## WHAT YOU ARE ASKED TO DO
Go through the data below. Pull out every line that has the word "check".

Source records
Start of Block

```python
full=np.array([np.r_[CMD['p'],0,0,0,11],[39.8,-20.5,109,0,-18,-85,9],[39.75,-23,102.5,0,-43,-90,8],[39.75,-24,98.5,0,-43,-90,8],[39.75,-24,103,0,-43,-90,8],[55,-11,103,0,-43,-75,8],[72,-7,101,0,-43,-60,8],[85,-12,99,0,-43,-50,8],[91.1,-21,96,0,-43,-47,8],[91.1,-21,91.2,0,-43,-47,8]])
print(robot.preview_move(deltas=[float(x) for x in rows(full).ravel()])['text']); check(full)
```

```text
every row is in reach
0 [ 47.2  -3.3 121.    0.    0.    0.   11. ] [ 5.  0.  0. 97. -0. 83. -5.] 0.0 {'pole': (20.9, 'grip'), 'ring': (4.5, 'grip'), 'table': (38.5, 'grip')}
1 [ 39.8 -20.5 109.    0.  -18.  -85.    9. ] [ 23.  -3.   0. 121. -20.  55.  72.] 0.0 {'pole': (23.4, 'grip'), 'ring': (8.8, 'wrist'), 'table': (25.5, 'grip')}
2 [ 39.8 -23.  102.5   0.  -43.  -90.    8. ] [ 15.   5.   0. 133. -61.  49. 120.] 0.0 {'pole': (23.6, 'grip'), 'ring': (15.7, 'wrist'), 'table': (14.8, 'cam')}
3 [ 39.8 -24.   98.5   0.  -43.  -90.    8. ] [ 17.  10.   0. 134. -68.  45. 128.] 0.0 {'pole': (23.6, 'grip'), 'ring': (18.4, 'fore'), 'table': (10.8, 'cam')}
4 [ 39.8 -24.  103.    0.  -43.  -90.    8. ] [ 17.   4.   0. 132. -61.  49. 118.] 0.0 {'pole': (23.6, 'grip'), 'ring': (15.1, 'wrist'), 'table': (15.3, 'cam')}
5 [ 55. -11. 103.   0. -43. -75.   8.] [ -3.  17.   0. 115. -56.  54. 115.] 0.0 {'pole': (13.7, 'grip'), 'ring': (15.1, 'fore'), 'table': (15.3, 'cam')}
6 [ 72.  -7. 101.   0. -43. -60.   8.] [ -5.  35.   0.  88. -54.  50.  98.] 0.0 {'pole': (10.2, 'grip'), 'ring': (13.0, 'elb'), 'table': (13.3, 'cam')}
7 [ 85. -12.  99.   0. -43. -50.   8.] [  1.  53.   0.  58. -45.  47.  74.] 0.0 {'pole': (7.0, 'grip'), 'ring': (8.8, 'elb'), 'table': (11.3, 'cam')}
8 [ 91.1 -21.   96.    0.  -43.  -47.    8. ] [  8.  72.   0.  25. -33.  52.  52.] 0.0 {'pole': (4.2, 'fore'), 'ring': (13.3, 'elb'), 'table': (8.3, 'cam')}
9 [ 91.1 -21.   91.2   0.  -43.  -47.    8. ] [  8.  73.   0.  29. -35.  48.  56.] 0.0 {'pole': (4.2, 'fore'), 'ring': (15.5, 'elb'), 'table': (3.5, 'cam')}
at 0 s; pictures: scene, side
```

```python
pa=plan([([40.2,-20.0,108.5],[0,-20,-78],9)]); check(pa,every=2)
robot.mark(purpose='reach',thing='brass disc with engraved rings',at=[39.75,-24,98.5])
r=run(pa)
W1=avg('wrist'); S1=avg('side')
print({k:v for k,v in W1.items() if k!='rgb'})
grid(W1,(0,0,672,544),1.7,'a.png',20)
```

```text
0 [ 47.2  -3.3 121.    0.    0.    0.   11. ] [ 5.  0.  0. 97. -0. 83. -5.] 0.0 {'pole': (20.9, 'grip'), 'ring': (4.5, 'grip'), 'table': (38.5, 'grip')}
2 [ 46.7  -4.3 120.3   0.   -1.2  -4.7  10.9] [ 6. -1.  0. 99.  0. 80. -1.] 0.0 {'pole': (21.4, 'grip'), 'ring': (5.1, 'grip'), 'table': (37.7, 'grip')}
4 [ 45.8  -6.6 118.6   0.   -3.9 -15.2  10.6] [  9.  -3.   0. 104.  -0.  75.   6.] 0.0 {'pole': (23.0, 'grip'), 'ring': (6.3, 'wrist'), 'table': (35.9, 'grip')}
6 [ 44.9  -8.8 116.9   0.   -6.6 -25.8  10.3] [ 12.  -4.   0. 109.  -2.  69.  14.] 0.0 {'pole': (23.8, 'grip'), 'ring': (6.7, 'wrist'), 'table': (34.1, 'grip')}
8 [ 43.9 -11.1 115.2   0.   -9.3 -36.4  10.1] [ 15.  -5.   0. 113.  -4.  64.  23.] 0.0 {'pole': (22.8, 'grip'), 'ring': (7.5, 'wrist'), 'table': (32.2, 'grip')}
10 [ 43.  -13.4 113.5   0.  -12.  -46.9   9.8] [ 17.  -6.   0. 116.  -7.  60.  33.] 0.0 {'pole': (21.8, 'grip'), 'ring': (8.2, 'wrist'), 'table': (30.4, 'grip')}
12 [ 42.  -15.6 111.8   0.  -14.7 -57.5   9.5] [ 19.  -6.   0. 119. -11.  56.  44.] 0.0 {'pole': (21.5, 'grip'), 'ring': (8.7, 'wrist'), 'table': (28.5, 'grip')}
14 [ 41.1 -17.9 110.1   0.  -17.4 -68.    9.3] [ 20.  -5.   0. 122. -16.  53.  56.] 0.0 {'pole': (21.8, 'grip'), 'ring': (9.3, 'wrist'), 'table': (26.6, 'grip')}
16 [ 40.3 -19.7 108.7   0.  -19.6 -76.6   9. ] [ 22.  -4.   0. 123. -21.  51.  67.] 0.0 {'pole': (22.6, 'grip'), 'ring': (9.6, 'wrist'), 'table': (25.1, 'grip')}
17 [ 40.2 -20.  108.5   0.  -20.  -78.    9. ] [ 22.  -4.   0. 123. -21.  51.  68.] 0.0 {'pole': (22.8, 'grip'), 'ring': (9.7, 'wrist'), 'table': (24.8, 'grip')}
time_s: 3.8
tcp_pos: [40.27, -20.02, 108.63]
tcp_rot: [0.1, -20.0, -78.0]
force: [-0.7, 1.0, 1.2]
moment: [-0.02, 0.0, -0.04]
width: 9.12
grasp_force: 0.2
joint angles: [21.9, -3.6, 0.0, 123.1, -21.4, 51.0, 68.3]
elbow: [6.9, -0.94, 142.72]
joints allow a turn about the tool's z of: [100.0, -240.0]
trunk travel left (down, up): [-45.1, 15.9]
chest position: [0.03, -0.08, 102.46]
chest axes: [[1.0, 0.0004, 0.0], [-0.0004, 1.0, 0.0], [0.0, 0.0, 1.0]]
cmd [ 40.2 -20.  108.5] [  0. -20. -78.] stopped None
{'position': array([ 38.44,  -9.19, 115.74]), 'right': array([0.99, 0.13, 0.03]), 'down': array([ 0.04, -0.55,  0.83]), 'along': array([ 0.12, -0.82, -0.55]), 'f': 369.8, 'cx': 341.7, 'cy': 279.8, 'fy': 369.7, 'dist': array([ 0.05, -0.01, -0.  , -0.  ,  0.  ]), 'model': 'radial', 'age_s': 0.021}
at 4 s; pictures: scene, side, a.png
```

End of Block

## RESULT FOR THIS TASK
print(robot.preview_move(deltas=[float(x) for x in rows(full).ravel()])['text']); check(full)
pa=plan([([40.2,-20.0,108.5],[0,-20,-78],9)]); check(pa,every=2)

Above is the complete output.